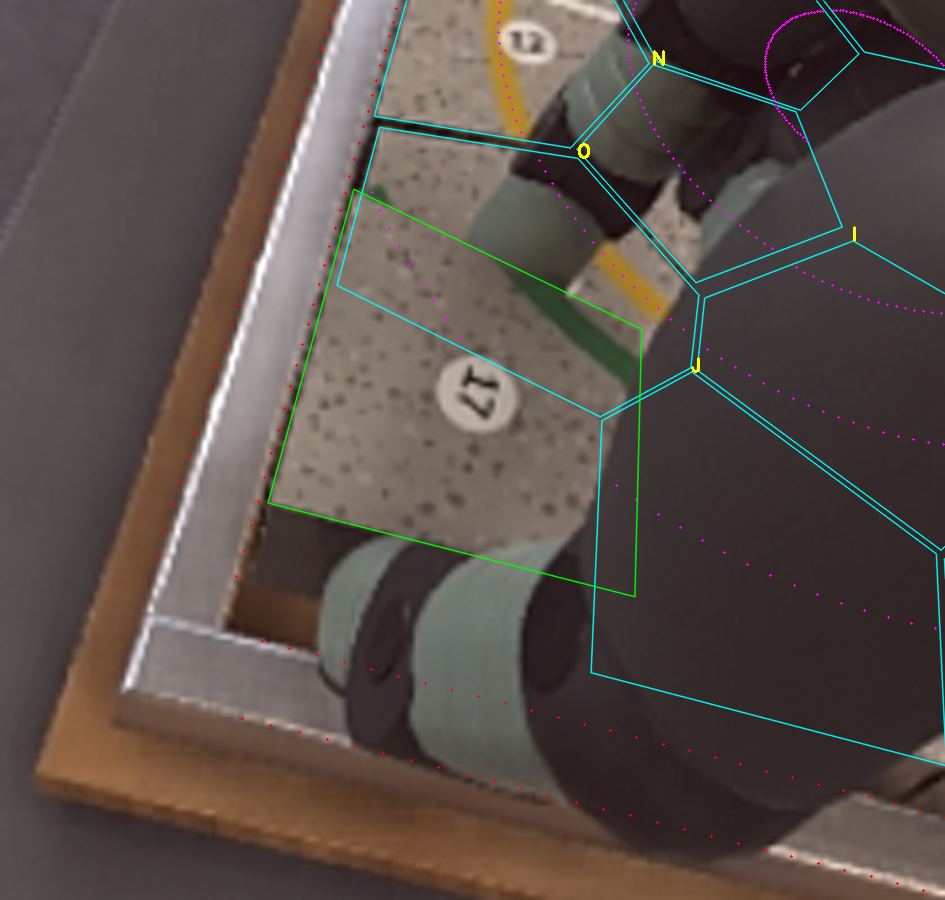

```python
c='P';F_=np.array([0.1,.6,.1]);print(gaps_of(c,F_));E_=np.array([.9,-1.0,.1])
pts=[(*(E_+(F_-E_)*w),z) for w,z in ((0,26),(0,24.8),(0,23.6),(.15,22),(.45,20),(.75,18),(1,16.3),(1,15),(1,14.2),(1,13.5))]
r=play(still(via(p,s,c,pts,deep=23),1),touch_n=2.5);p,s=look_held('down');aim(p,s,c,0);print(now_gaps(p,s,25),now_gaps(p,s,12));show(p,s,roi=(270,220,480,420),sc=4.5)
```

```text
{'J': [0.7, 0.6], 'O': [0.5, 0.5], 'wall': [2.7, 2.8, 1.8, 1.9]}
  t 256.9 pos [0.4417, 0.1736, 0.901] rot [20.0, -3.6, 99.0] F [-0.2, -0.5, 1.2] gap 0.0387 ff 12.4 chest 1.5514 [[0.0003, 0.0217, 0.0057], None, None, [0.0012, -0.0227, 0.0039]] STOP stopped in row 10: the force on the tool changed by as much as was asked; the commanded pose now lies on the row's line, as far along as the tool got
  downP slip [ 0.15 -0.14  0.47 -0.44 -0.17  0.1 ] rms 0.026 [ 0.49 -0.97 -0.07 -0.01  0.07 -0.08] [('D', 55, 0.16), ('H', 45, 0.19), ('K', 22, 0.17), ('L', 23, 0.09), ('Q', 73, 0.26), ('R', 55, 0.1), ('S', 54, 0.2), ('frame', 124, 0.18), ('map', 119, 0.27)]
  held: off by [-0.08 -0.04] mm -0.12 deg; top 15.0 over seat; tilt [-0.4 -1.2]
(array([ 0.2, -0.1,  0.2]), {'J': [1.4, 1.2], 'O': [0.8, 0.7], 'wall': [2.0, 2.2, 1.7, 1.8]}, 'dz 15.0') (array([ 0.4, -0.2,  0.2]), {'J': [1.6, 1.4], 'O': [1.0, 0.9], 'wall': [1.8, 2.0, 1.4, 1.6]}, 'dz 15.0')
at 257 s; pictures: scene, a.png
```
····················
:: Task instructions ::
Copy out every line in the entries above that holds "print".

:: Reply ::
c='P';F_=np.array([0.1,.6,.1]);print(gaps_of(c,F_));E_=np.array([.9,-1.0,.1])
r=play(still(via(p,s,c,pts,deep=23),1),touch_n=2.5);p,s=look_held('down');aim(p,s,c,0);print(now_gaps(p,s,25),now_gaps(p,s,12));show(p,s,roi=(270,220,480,420),sc=4.5)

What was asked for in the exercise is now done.